An underwater mapping project recently took an unexpected twist off the coast of Tahiti, where deep sea explorers said this week that they had discovered a sprawling coral reef resembling a bed of roses that appeared to be largely unscathed by climate change.
Extending for about three kilometers (1.86 miles), the reef is remarkably well preserved and is among the largest ever found at its depth, according to those involved in the mapping project sponsored by UNESCO, the U.N. Educational, Scientific and Cultural Organization.
Some even described the condition of the reef, hidden at depths between 30 meters (about 100 feet) and 100 meters in the crystalline waters of the South Pacific, as “pristine.”
Alexis Rosenfeld, an underwater photographer from Marseille, France, said on Thursday that the reef lived up to what he had envisioned when he first explored it shortly after its discovery in November.
“This, my dream, is exactly the same as the reality,” Mr. Rosenfeld said of the reef, which is about two kilometers off the shore.
Mr. Rosenfeld, 52, photographed the reef as part of a deep sea exploration project called 1 Ocean, partnering with UNESCO and researchers from CRIOBE, a prominent French laboratory specializing in the study of coral reef ecosystems, and the French National Centre for Scientific Research.

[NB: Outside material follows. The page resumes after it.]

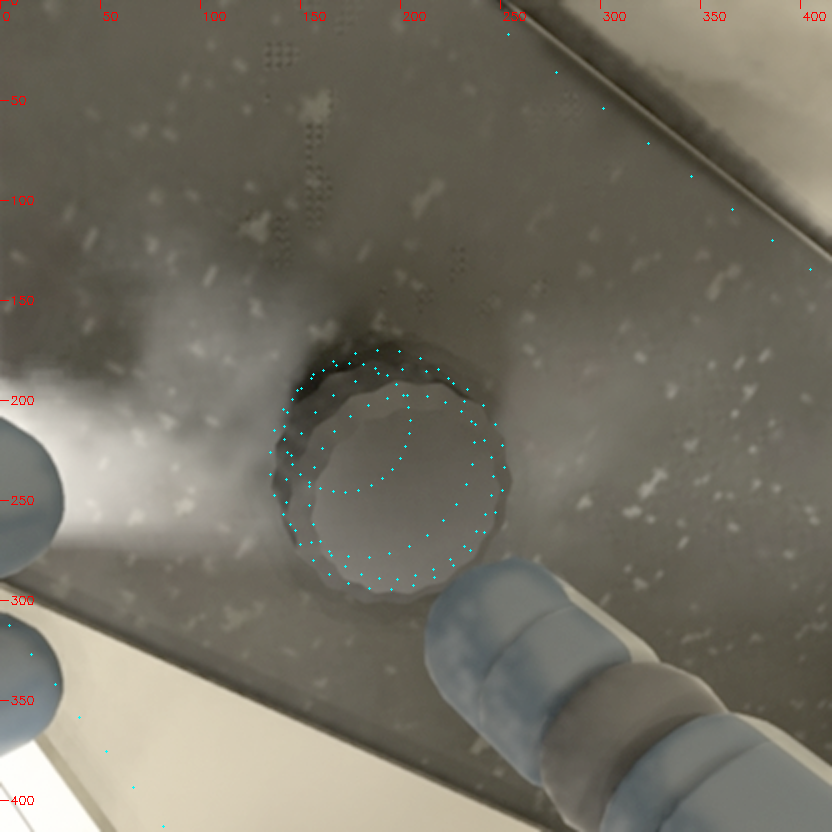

The reef occupies an area of the ocean known as the mesophotic zone — from the Greek words for middle and light — where the algae that coral depends on for survival can still grow but where light penetration is significantly diminished, scientists said.
Unlike coral reefs found at shallower depths, which are often shaped like branches and are more susceptible to being damaged by rising ocean temperatures, scientists said, mesophotic reefs form their floral shape to gain more surface area and receive more light. To capture images in low-light conditions, Mr. Rosenfeld said he used a Sony Alpha 1, a mirrorless full-frame camera.
Julian Barbière, the head of the Marine Policy and Regional Coordination Section for the Intergovernmental Oceanographic Commission at UNESCO, said on Thursday that he was blown away by the expanse of rose petals captured in the photos.
“You can see them as far as the eye can see,” he said. “When they came back and showed the pictures, we were really amazed by the quality of the ecosystem there.”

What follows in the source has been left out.